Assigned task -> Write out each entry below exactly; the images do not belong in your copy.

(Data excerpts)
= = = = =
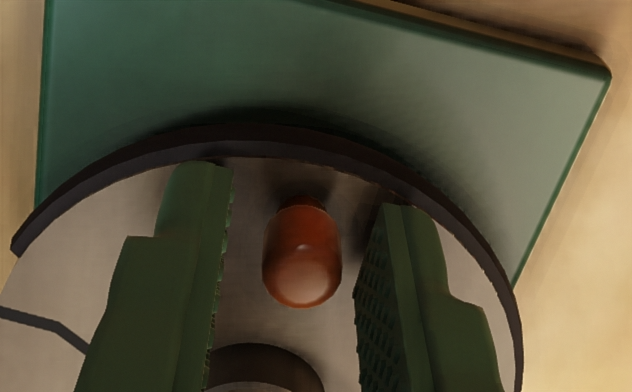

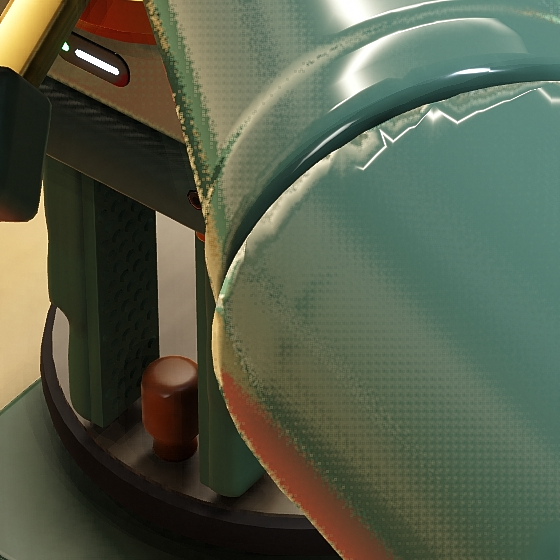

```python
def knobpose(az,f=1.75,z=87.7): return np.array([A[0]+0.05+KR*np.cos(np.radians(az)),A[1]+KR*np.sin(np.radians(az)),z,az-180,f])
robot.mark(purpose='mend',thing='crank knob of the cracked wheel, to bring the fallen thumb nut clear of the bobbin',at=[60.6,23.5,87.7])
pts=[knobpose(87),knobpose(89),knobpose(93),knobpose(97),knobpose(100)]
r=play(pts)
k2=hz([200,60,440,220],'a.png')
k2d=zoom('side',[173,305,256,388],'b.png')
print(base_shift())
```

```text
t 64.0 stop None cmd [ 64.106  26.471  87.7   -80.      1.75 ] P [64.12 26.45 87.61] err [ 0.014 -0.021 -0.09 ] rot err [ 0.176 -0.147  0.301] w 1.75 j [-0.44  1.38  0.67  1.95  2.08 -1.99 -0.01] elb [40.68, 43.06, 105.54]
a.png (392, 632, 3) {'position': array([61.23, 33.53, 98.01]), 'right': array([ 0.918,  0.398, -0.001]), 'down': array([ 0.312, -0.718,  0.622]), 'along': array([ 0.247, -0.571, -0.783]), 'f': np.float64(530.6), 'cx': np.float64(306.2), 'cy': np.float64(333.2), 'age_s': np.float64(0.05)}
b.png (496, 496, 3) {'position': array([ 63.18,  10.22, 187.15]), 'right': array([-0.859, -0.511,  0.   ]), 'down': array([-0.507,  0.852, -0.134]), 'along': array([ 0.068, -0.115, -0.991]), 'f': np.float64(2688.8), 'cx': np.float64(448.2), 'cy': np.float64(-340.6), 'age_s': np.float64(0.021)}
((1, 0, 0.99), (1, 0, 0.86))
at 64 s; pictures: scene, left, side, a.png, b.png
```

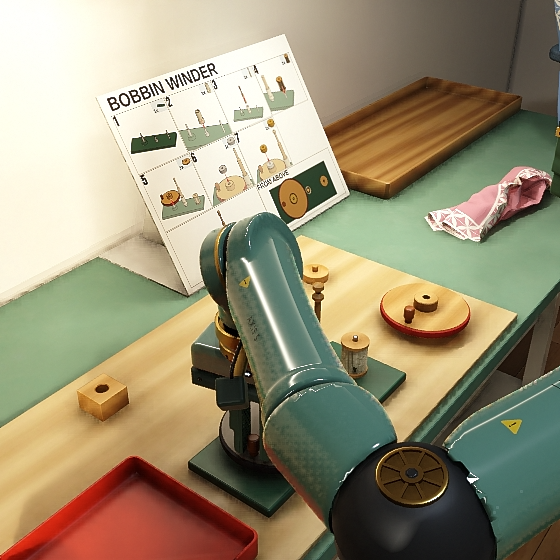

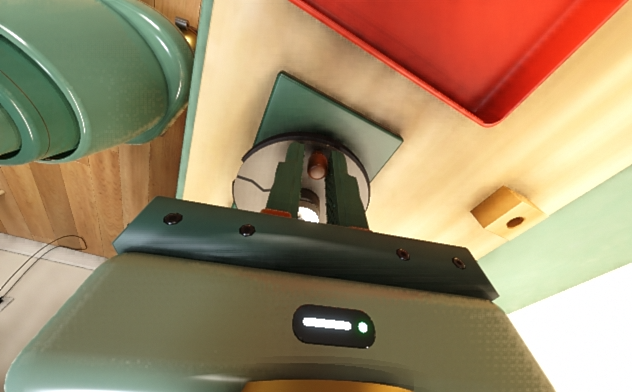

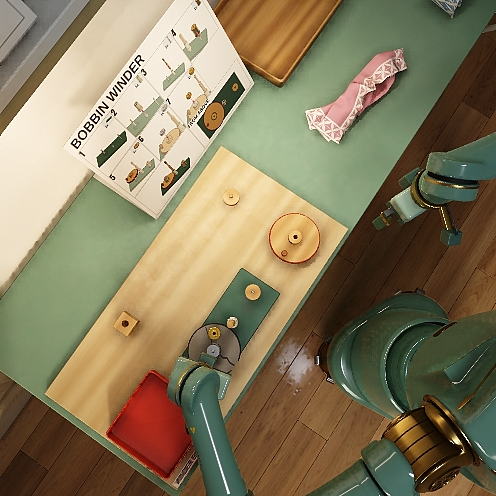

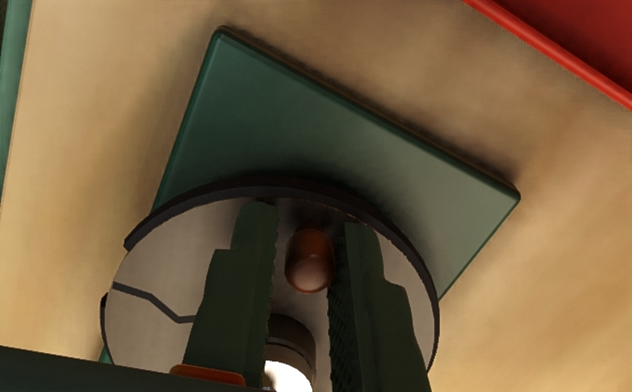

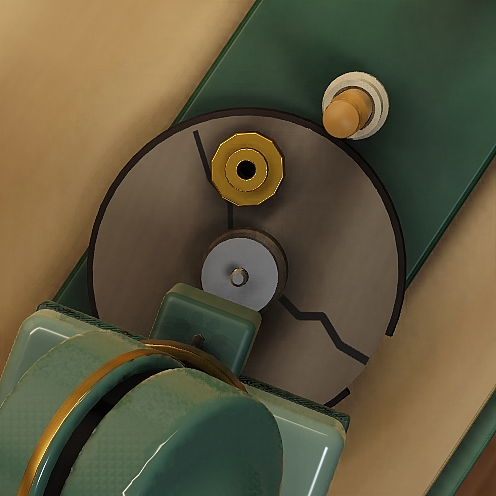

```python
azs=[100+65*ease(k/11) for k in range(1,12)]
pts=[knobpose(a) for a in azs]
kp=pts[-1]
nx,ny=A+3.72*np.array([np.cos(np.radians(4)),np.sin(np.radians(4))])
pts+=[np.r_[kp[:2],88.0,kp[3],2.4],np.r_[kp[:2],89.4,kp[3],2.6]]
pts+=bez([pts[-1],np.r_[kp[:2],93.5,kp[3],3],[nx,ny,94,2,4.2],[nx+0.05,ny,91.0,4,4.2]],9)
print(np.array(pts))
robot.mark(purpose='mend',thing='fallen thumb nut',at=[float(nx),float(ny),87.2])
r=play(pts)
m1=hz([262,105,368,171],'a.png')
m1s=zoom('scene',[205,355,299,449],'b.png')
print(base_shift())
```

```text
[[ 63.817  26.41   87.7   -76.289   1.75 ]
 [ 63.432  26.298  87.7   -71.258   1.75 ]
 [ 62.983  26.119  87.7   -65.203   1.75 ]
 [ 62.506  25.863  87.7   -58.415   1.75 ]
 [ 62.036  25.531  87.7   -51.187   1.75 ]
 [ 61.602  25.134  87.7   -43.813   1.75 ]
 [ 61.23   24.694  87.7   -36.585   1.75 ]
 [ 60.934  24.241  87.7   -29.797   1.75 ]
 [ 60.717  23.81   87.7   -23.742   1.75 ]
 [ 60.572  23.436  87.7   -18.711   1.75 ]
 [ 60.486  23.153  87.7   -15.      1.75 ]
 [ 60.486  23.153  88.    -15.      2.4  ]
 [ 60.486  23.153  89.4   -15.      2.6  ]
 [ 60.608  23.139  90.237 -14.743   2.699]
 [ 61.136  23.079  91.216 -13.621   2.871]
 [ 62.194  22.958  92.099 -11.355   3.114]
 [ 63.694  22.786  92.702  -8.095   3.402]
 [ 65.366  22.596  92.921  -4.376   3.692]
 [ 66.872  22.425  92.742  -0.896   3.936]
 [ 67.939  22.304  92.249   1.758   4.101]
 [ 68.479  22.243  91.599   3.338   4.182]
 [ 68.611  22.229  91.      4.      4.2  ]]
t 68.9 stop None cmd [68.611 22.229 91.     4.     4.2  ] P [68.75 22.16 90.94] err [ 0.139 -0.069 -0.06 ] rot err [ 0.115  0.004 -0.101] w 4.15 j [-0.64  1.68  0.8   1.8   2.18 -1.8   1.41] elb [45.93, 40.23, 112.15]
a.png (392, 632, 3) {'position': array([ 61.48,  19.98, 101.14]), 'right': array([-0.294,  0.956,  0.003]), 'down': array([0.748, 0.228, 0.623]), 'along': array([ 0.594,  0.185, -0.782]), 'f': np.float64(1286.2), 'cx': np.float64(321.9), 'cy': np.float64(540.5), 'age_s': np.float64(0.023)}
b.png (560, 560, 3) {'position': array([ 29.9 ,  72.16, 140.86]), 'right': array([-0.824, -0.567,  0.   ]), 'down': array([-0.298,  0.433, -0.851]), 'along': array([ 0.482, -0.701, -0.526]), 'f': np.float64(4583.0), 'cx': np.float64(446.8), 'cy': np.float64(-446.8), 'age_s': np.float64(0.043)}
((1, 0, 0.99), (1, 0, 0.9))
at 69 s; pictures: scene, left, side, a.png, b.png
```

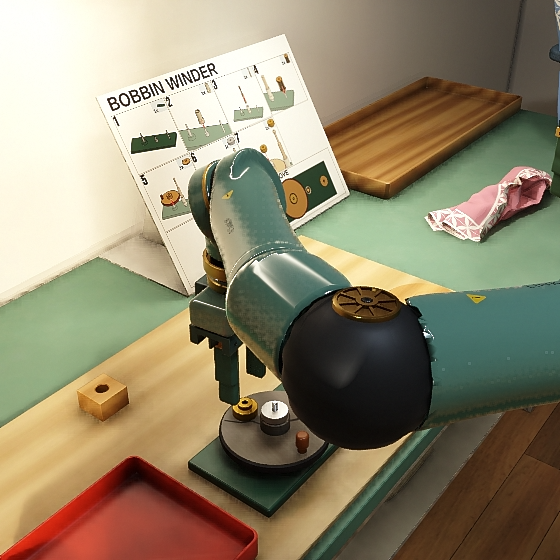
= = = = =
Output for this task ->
```python
def knobpose(az,f=1.75,z=87.7): return np.array([A[0]+0.05+KR*np.cos(np.radians(az)),A[1]+KR*np.sin(np.radians(az)),z,az-180,f])
robot.mark(purpose='mend',thing='crank knob of the cracked wheel, to bring the fallen thumb nut clear of the bobbin',at=[60.6,23.5,87.7])
pts=[knobpose(87),knobpose(89),knobpose(93),knobpose(97),knobpose(100)]
r=play(pts)
k2=hz([200,60,440,220],'a.png')
k2d=zoom('side',[173,305,256,388],'b.png')
print(base_shift())
```

```text
t 64.0 stop None cmd [ 64.106  26.471  87.7   -80.      1.75 ] P [64.12 26.45 87.61] err [ 0.014 -0.021 -0.09 ] rot err [ 0.176 -0.147  0.301] w 1.75 j [-0.44  1.38  0.67  1.95  2.08 -1.99 -0.01] elb [40.68, 43.06, 105.54]
a.png (392, 632, 3) {'position': array([61.23, 33.53, 98.01]), 'right': array([ 0.918,  0.398, -0.001]), 'down': array([ 0.312, -0.718,  0.622]), 'along': array([ 0.247, -0.571, -0.783]), 'f': np.float64(530.6), 'cx': np.float64(306.2), 'cy': np.float64(333.2), 'age_s': np.float64(0.05)}
b.png (496, 496, 3) {'position': array([ 63.18,  10.22, 187.15]), 'right': array([-0.859, -0.511,  0.   ]), 'down': array([-0.507,  0.852, -0.134]), 'along': array([ 0.068, -0.115, -0.991]), 'f': np.float64(2688.8), 'cx': np.float64(448.2), 'cy': np.float64(-340.6), 'age_s': np.float64(0.021)}
((1, 0, 0.99), (1, 0, 0.86))
at 64 s; pictures: scene, left, side, a.png, b.png
```






```python
azs=[100+65*ease(k/11) for k in range(1,12)]
pts=[knobpose(a) for a in azs]
kp=pts[-1]
nx,ny=A+3.72*np.array([np.cos(np.radians(4)),np.sin(np.radians(4))])
pts+=[np.r_[kp[:2],88.0,kp[3],2.4],np.r_[kp[:2],89.4,kp[3],2.6]]
pts+=bez([pts[-1],np.r_[kp[:2],93.5,kp[3],3],[nx,ny,94,2,4.2],[nx+0.05,ny,91.0,4,4.2]],9)
print(np.array(pts))
robot.mark(purpose='mend',thing='fallen thumb nut',at=[float(nx),float(ny),87.2])
r=play(pts)
m1=hz([262,105,368,171],'a.png')
m1s=zoom('scene',[205,355,299,449],'b.png')
print(base_shift())
```

```text
[[ 63.817  26.41   87.7   -76.289   1.75 ]
 [ 63.432  26.298  87.7   -71.258   1.75 ]
 [ 62.983  26.119  87.7   -65.203   1.75 ]
 [ 62.506  25.863  87.7   -58.415   1.75 ]
 [ 62.036  25.531  87.7   -51.187   1.75 ]
 [ 61.602  25.134  87.7   -43.813   1.75 ]
 [ 61.23   24.694  87.7   -36.585   1.75 ]
 [ 60.934  24.241  87.7   -29.797   1.75 ]
 [ 60.717  23.81   87.7   -23.742   1.75 ]
 [ 60.572  23.436  87.7   -18.711   1.75 ]
 [ 60.486  23.153  87.7   -15.      1.75 ]
 [ 60.486  23.153  88.    -15.      2.4  ]
 [ 60.486  23.153  89.4   -15.      2.6  ]
 [ 60.608  23.139  90.237 -14.743   2.699]
 [ 61.136  23.079  91.216 -13.621   2.871]
 [ 62.194  22.958  92.099 -11.355   3.114]
 [ 63.694  22.786  92.702  -8.095   3.402]
 [ 65.366  22.596  92.921  -4.376   3.692]
 [ 66.872  22.425  92.742  -0.896   3.936]
 [ 67.939  22.304  92.249   1.758   4.101]
 [ 68.479  22.243  91.599   3.338   4.182]
 [ 68.611  22.229  91.      4.      4.2  ]]
t 68.9 stop None cmd [68.611 22.229 91.     4.     4.2  ] P [68.75 22.16 90.94] err [ 0.139 -0.069 -0.06 ] rot err [ 0.115  0.004 -0.101] w 4.15 j [-0.64  1.68  0.8   1.8   2.18 -1.8   1.41] elb [45.93, 40.23, 112.15]
a.png (392, 632, 3) {'position': array([ 61.48,  19.98, 101.14]), 'right': array([-0.294,  0.956,  0.003]), 'down': array([0.748, 0.228, 0.623]), 'along': array([ 0.594,  0.185, -0.782]), 'f': np.float64(1286.2), 'cx': np.float64(321.9), 'cy': np.float64(540.5), 'age_s': np.float64(0.023)}
b.png (560, 560, 3) {'position': array([ 29.9 ,  72.16, 140.86]), 'right': array([-0.824, -0.567,  0.   ]), 'down': array([-0.298,  0.433, -0.851]), 'along': array([ 0.482, -0.701, -0.526]), 'f': np.float64(4583.0), 'cx': np.float64(446.8), 'cy': np.float64(-446.8), 'age_s': np.float64(0.043)}
((1, 0, 0.99), (1, 0, 0.9))
at 69 s; pictures: scene, left, side, a.png, b.png
```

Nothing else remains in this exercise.